Être témoin, d’un autre côté, apporte une multiplicité de perspectives. Ancré·e·s dans le « non-savoir », nous voyons avec des yeux neufs, ne prenant pas parti, mais témoins de la joie et de la souffrance autour de nous et en nous. Ceci aussi est ce que nous sommes.

Être témoin, c’est écouter sans idées préconçues, idées ou jugements. C’est écouter avec tout le cœur et l’esprit qui a expérimenté la profondeur de l’ignorance. C’est l’écoute d’Avalokitesvara, la bodhisattva qui entend les cris du monde. C’est écouter sans juger ni réagir. C’est écouter avec sincérité et ouverture d’esprit.

Nous écoutons si profondément que nous pouvons entendre ce que l’autre et les autres disent et aussi ce qui n’est pas dit. Juste en écoutant comme cela, nous soulageons beaucoup de souffrance. Nous sommes capables d’offrir empathie, compassion et sagesse à tous les êtres que nous rencontrons – à l’intérieur et à l’extérieur, en soi et les autres.

Prendre part est alors aussi naturel qu’Avalokitesvara qui tend le bras pour sauver un enfant errant. C’est simplement une véritable réponse à ce qui est nécessaire. Basés sur la sagesse de ne pas savoir et d’être témoin, nous agissons de manière spontanée, holistique et avec compassion.

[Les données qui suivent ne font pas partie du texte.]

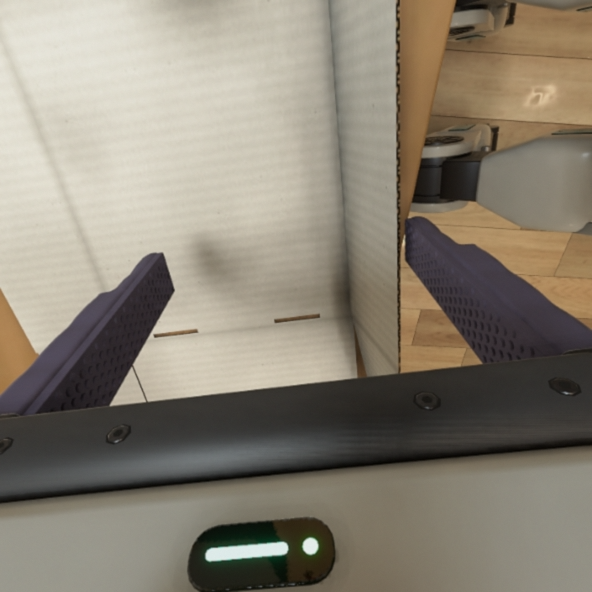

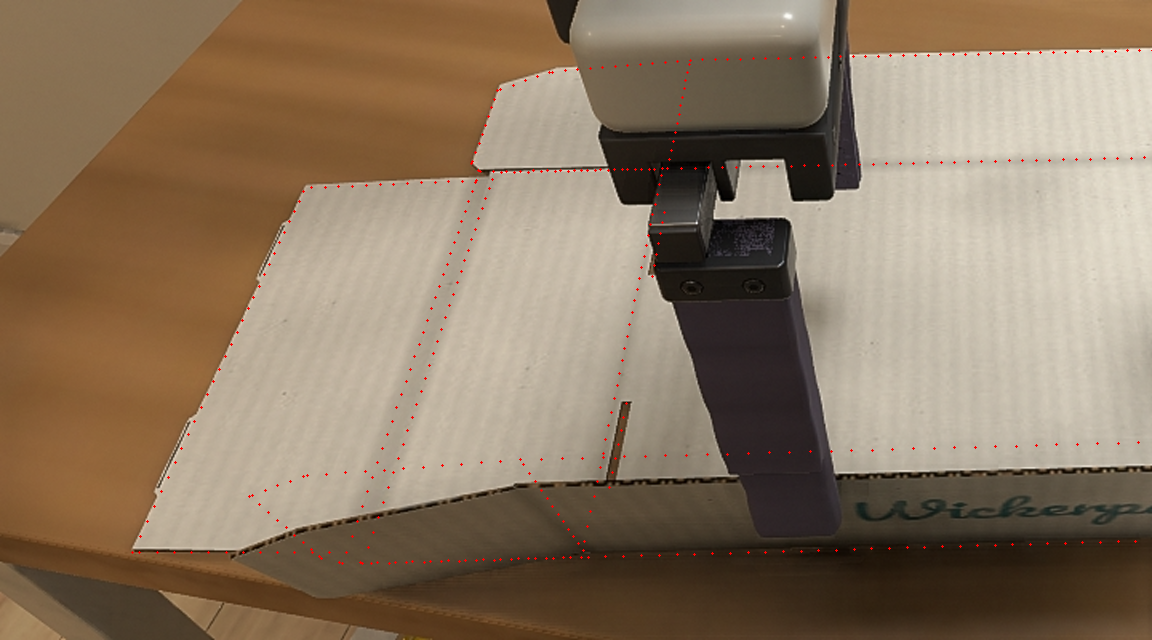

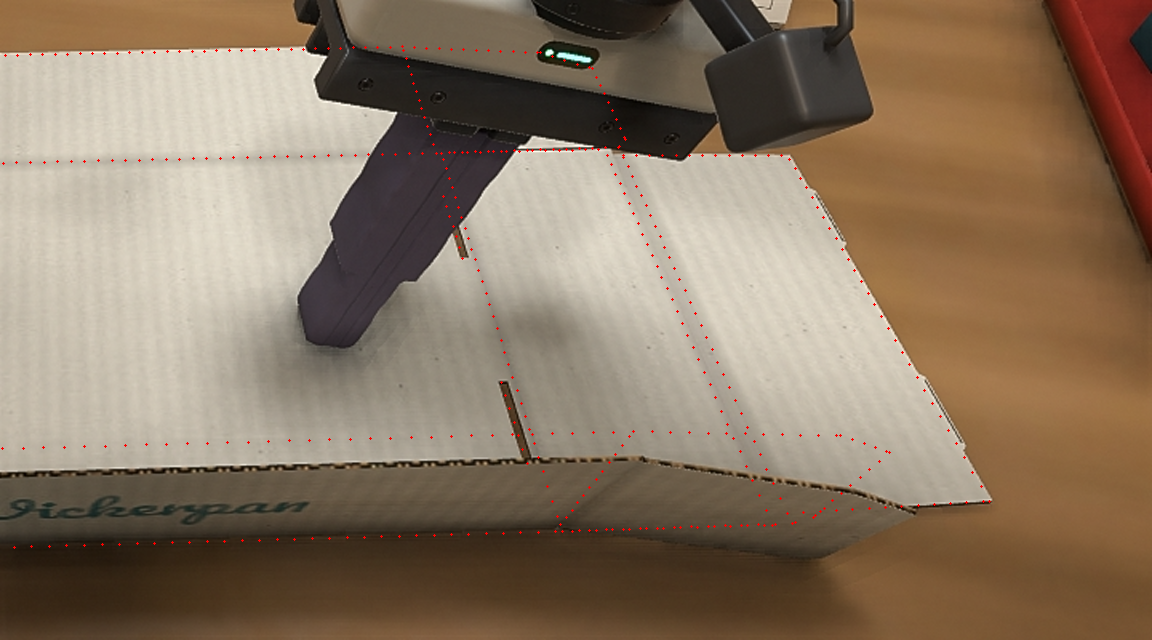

D’une certaine manière, nous pouvons considérer cela comme la tâche de nous libérer afin de pouvoir pleinement apprécier cette vie, de nous exprimer avec joie et de servir le monde. Qui alors est ce moi ? Il y a le moi qui s’intègre, comme dans le koan de Senjo; le moi qui coule avec les vagues changeantes de la réalité, comme la déesse dans le sutra; et le moi qui aborde la vie ordinaire avec la sagesse de ne pas savoir, d’être témoin et de prendre part.

Ces trois enseignements m’ont aidé à résoudre ma propre compréhension du moi et de son fonctionnement dans le monde. Au lieu de la honte et de la dissimulation, au lieu de la colère et de la frustration, j’ai trouvé réconfort et force. De cette façon, je peux être disponible pour le moi qui appelle à travers moi depuis le  Soi qui est tout l’espace et le temps.

Roshi Pat Enkyo O’hara est abbesse du Village Zendo à New York et est l’instructrice fondatrice de la Zen Peacemaker family.

Source Lion’s roar Juin 2018  Traduction Bouddhisme au féminin

LGTBIQ : lesbienne, gay, bisexuel·le, transgenre, intersexe ou queer.